Sweden’s Political Warning The Sweden Democrats finish third on an anti-immigration platform.

https://www.wsj.com/articles/swedens-political-warning-1536531909

Swedes went to the polls on Sunday and although it will take some time for a ruling coalition to emerge, the biggest immediate winner appears to be the party that won’t form a government. The Sweden Democrats, born as a far-right political movement and now an anti-immigration party, garnered a little under 18% of the vote. That third-place finish is their best electoral result.

The governing party is still likely to be either the first-place center-left Social Democrats or the second-place center-right Moderate Party, the anchors of Swedish politics for decades. But they will govern with reduced vote tallies, and no coalition is likely to enjoy a majority in parliament.

As in so many recent European elections, the authority of mainstream parties is eroding. The Moderates were the biggest losers Sunday compared to 2014, down 3.5 points to 20%. The ruling Social Democrats have been hemorrhaging voters for years. Their better-than-expected result Sunday is that they finished at 28%, three percentage points down from the last election but well shy of the 40% tally they used to achieve.

The Sweden Democrats have won over many disaffected working-class voters, as the party’s share of the vote has risen from under 6% in 2010. Others have shifted to the Left coalition, a far-left faction whose vote total also rose more than two percentage points Sunday.

Many commentators—and more than a few Swedish and European Union politicians—will mourn growing support for the “far right” by Sweden’s historically tolerant voters. That misses much of the story.

The Sweden Democrats have gained support in particular since Sweden’s decision to accept the highest number of Middle Eastern migrants relative to population of any European country in the 2015 crisis. And in this campaign the mainstream parties matched the Sweden Democrats with get-tough immigration pledges of their own. The Sweden Democrats, meanwhile, hew to conventional views on the need to spend more on Sweden’s welfare state.
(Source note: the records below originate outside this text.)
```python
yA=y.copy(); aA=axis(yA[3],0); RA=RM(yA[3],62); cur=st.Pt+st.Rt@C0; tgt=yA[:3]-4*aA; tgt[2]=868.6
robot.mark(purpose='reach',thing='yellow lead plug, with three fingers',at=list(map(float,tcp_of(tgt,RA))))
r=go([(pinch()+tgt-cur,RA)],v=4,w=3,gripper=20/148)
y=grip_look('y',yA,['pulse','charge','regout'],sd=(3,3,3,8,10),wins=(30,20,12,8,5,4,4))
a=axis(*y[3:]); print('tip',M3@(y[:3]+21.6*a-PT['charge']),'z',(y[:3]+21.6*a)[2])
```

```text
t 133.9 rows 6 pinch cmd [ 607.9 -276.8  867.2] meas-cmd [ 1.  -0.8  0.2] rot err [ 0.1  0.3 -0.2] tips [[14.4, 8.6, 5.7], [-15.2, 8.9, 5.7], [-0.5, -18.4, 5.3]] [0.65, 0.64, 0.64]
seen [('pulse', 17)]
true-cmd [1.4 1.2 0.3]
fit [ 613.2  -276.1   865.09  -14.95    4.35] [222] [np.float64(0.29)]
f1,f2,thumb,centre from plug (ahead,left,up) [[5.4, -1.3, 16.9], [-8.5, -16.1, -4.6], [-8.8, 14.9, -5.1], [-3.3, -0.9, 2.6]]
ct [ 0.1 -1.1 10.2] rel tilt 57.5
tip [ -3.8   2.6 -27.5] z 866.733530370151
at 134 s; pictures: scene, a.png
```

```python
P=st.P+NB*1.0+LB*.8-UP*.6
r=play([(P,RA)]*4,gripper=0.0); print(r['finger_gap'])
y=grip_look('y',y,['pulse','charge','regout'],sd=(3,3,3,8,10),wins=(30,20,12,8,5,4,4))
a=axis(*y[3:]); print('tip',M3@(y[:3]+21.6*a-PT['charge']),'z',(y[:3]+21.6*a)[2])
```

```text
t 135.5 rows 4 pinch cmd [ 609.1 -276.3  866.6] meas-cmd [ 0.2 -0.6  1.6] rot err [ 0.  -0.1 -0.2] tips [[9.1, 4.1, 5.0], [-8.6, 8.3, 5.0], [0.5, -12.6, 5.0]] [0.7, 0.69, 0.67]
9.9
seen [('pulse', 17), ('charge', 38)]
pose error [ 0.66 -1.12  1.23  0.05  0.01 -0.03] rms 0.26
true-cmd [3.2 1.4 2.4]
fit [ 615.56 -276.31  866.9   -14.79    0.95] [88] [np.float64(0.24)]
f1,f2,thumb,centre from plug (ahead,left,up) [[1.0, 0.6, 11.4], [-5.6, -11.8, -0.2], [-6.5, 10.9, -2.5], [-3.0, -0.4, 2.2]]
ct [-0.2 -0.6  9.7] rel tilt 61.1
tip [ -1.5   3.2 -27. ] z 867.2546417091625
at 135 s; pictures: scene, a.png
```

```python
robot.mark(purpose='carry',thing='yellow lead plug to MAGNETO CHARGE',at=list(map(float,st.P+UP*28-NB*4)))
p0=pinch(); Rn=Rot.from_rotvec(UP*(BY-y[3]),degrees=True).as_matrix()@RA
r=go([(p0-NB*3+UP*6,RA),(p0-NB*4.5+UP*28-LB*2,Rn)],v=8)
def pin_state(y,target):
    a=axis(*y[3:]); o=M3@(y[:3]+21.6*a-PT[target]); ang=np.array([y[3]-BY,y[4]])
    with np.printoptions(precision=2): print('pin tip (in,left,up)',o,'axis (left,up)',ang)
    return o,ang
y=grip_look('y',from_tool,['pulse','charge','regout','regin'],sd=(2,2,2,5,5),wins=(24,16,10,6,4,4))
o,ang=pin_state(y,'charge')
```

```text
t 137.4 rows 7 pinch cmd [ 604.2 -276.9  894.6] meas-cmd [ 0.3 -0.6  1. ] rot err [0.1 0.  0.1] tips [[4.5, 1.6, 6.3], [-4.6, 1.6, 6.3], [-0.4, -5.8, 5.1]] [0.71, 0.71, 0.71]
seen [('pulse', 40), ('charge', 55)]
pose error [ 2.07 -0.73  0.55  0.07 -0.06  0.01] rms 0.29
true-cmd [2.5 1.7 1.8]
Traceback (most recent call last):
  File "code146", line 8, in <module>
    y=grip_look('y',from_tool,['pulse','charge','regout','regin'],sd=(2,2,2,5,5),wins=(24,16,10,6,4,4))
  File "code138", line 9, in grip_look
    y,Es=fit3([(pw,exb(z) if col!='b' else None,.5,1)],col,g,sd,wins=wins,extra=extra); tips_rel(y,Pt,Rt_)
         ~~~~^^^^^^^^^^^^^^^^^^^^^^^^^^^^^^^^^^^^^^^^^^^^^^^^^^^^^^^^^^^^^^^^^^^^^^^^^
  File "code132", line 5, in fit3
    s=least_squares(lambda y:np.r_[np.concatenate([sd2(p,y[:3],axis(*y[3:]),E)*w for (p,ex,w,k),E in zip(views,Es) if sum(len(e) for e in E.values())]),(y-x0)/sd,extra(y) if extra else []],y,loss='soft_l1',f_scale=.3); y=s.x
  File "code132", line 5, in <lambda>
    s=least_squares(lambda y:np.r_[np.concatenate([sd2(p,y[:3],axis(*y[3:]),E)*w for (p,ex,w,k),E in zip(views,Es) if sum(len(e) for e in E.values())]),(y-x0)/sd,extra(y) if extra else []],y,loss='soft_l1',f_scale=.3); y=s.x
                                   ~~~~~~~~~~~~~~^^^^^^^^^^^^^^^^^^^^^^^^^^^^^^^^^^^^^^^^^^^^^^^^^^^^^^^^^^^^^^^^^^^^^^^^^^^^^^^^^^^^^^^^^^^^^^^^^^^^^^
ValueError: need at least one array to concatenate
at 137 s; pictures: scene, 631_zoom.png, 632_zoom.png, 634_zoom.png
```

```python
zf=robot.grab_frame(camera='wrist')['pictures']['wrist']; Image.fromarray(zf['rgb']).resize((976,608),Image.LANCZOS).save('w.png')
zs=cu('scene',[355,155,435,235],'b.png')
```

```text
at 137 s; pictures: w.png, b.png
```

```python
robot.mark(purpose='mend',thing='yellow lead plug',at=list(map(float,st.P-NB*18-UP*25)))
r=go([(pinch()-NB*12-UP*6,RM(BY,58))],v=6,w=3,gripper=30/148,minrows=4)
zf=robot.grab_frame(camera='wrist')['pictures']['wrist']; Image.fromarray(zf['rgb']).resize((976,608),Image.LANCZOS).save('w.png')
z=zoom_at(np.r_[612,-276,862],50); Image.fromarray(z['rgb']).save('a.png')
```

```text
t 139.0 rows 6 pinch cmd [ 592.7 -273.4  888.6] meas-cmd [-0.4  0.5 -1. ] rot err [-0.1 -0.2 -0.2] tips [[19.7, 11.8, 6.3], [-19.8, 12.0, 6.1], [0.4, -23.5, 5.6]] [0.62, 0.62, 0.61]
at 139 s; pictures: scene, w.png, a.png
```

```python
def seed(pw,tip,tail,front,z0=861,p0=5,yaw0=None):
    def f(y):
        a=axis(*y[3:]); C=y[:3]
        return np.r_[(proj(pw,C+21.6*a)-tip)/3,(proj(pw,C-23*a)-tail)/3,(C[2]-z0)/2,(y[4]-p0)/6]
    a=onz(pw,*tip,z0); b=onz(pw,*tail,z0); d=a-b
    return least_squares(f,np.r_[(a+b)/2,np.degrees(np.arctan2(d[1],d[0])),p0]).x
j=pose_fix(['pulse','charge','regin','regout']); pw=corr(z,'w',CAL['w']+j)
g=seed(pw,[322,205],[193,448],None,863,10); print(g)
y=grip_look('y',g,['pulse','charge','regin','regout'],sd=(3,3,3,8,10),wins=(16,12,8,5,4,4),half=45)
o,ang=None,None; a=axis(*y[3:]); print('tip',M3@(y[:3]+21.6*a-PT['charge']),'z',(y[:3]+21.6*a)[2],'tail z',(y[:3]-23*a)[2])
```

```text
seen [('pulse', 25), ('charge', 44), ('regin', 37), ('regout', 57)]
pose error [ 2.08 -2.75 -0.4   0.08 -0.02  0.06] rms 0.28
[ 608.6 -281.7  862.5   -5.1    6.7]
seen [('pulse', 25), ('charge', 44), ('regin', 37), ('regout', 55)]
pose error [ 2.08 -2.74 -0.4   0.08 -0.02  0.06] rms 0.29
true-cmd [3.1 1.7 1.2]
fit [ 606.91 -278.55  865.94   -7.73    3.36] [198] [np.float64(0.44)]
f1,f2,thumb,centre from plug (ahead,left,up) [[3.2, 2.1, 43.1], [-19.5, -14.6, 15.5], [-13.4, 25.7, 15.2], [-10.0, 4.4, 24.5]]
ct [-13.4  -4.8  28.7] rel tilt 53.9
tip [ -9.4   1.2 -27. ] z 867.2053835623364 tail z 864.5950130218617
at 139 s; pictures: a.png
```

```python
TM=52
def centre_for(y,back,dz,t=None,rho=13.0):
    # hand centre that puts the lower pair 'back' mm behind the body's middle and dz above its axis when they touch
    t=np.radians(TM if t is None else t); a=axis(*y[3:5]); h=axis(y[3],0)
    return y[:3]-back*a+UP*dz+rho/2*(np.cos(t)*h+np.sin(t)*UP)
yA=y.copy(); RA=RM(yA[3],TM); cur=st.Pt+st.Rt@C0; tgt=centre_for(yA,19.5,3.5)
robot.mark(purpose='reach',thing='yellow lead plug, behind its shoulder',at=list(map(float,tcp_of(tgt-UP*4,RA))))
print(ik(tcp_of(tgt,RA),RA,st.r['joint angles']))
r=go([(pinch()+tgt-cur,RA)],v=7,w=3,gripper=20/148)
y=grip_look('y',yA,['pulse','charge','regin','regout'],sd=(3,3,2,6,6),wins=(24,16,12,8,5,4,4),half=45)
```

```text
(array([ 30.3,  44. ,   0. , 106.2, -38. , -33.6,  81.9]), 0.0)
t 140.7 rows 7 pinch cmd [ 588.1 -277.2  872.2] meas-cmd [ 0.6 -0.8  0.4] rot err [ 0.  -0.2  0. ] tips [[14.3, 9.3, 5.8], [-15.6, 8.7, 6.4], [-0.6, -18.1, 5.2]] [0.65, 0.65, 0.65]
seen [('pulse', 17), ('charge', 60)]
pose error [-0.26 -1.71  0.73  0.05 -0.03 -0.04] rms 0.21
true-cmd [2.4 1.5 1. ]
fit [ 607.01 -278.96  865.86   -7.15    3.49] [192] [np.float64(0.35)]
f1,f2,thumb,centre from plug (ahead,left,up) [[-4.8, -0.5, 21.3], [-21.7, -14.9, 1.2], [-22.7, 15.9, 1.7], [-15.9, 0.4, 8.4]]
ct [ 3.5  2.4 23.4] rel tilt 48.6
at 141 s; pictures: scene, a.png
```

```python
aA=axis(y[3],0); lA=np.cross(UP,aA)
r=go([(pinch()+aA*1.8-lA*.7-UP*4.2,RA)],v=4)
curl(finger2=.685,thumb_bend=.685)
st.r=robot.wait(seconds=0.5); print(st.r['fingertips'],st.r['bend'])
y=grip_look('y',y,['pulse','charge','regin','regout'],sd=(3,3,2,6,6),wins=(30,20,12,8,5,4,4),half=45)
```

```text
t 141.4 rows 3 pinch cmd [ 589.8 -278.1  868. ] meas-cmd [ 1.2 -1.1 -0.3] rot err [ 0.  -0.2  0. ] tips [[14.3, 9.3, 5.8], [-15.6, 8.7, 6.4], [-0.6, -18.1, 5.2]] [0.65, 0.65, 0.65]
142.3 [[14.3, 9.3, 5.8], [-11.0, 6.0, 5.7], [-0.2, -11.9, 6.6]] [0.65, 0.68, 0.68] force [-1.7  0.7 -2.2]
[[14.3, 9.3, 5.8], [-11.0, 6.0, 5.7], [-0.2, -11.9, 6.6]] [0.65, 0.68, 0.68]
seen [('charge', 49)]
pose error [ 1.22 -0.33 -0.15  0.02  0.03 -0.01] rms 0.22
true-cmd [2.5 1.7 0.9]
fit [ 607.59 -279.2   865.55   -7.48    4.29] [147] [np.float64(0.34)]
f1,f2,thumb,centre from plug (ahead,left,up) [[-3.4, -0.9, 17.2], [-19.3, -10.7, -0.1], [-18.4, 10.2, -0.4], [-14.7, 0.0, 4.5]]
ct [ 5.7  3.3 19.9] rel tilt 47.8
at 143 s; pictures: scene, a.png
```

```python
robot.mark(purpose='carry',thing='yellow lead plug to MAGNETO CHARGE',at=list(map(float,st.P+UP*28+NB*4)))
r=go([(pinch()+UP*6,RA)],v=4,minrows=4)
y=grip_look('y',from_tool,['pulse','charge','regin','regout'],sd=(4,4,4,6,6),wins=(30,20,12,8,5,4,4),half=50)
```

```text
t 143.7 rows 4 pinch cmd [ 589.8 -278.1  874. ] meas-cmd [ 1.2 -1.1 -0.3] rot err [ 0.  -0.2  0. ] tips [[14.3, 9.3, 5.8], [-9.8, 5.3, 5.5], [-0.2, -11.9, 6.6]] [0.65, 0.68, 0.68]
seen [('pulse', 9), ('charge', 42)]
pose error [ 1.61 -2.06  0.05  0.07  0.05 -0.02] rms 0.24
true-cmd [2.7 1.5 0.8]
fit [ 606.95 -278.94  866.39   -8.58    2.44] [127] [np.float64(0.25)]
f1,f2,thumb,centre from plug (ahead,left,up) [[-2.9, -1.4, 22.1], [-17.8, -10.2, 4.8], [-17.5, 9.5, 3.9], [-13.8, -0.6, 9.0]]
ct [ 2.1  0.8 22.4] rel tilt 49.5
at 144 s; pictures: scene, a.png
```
What’s really on display is weakening public trust in mainstream politicians and parties. Voters increasingly doubt that the Social Democrats or Moderates will deliver on promises to stem immigration or reduce waiting times for doctors. Maybe the Sweden Democrats would fail if they take power, but they haven’t been promising and failing for years.

The Sweden Democrats trace their origins to a neo-Nazi group, and while the party’s current leaders claim to have purged those elements, they bear watching for the uglier forms of nationalist sentiment. The other parties have pledged to lock the Sweden Democrats out of any governing coalition. But if those parties don’t start delivering on campaign promises, more and bigger electoral upsets are inevitable.